Community tables; lounge, booth and studio spaces; and a designated on-property "community manager" are some of the additions coming to the public spaces inside Sheraton Hotels as Marriott International works to improve the brand globally.
When Marriott International closed its acquisition of Starwood Hotels & Resorts in 2016, one of the first questions investors asked was "What will happen with Sheraton?" Not only did Sheraton constitute the largest brand for Starwood, but its poor reputation in North America was seen as a drag on Starwood's system. Adding to the sting is that the brand had undergone two revitalization efforts within the past decade. Since Marriott became the official parent of the Sheraton brand, it has exited 6,000 rooms and expects to exit another 2,000 by the end of the year. Marriott president and CEO Arne Sorenson in November 2017 described the aggressive downsizing as "a full-court press to improve the Sheraton brand." Yet, Marriott also has signed 5,000 new rooms to the brand since 2016.

Buyers Crave Communication from Car Rental Suppliers

National Car Rental maintained its position as travel buyers’ highest-rated car rental supplier for the fourth year in a row in BTN’s Car Rental Survey.
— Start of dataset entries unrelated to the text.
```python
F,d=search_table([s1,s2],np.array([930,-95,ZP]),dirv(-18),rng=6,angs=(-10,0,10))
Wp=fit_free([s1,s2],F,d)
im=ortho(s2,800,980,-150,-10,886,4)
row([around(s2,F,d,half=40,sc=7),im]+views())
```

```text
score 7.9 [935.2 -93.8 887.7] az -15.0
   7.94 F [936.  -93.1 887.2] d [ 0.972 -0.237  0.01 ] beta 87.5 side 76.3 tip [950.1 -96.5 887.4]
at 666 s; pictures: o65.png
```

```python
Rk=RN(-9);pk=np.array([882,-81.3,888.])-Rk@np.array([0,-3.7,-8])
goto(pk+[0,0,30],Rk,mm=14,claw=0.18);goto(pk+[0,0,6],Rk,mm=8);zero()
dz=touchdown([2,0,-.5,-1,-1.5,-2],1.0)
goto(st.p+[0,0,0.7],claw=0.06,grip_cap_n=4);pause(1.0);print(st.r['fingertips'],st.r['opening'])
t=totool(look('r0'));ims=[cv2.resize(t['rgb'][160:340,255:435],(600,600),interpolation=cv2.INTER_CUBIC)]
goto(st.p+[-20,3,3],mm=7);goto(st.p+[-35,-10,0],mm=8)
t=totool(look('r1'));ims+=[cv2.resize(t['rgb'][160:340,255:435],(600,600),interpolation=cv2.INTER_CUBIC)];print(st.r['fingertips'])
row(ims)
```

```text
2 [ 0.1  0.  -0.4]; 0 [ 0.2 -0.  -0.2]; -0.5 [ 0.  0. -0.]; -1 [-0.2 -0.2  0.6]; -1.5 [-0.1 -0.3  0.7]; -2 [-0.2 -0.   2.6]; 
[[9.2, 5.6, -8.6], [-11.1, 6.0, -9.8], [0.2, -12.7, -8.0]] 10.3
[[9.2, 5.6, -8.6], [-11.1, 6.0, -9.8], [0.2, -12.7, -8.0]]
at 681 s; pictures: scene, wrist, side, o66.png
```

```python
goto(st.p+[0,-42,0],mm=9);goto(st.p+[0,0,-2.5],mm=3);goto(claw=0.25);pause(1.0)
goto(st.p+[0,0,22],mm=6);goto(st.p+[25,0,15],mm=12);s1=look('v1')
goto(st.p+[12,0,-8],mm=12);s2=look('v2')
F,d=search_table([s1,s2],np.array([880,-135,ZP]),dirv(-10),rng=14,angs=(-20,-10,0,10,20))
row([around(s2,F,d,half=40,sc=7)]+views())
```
Buyers also indicated that supplier communication is a leading differentiator in satisfaction. While BTN changed up the criteria for this year’s survey from past years, the results were the same as every previous year: National on top, followed by its sister brand Enterprise, then Avis and Hertz. Also similar to last year, about a third of buyers said customer service had improved at their car rental suppliers over the past year. About 62 percent said it had stayed the same, and only 5.4 percent said service had deteriorated.